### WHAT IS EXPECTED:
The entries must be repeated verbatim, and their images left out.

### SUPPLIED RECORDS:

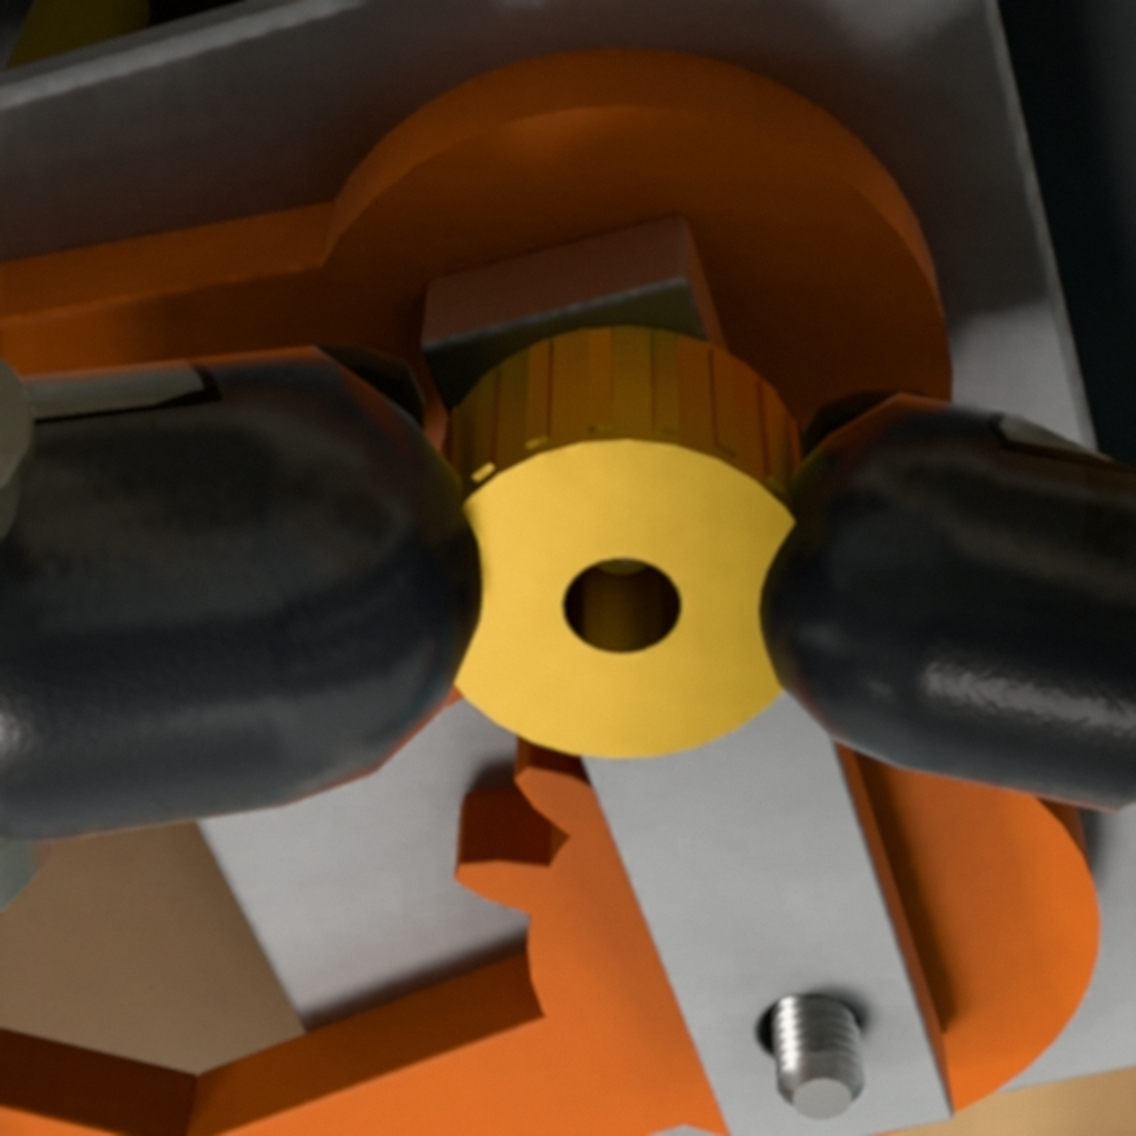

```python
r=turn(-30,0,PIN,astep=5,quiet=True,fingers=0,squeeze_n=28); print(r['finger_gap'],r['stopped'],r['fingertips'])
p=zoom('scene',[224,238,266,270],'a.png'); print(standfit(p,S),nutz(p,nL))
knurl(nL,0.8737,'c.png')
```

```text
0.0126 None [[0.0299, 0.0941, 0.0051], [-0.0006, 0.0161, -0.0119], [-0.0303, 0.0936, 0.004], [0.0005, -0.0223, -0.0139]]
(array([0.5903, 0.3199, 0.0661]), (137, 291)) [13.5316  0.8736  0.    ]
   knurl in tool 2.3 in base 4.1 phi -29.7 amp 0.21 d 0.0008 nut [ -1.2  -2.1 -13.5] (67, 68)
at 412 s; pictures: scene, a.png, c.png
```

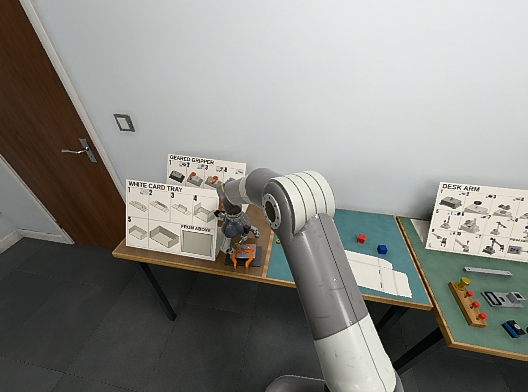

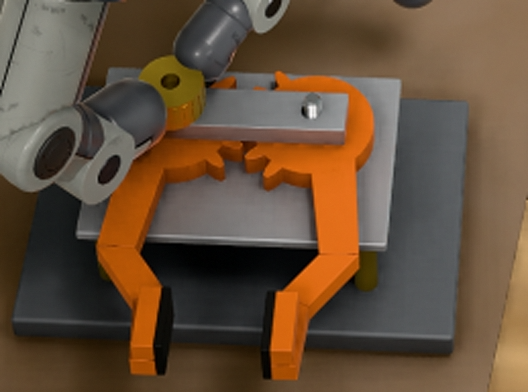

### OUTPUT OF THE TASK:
```python
r=turn(-30,0,PIN,astep=5,quiet=True,fingers=0,squeeze_n=28); print(r['finger_gap'],r['stopped'],r['fingertips'])
p=zoom('scene',[224,238,266,270],'a.png'); print(standfit(p,S),nutz(p,nL))
knurl(nL,0.8737,'c.png')
```

```text
0.0126 None [[0.0299, 0.0941, 0.0051], [-0.0006, 0.0161, -0.0119], [-0.0303, 0.0936, 0.004], [0.0005, -0.0223, -0.0139]]
(array([0.5903, 0.3199, 0.0661]), (137, 291)) [13.5316  0.8736  0.    ]
   knurl in tool 2.3 in base 4.1 phi -29.7 amp 0.21 d 0.0008 nut [ -1.2  -2.1 -13.5] (67, 68)
at 412 s; pictures: scene, a.png, c.png
```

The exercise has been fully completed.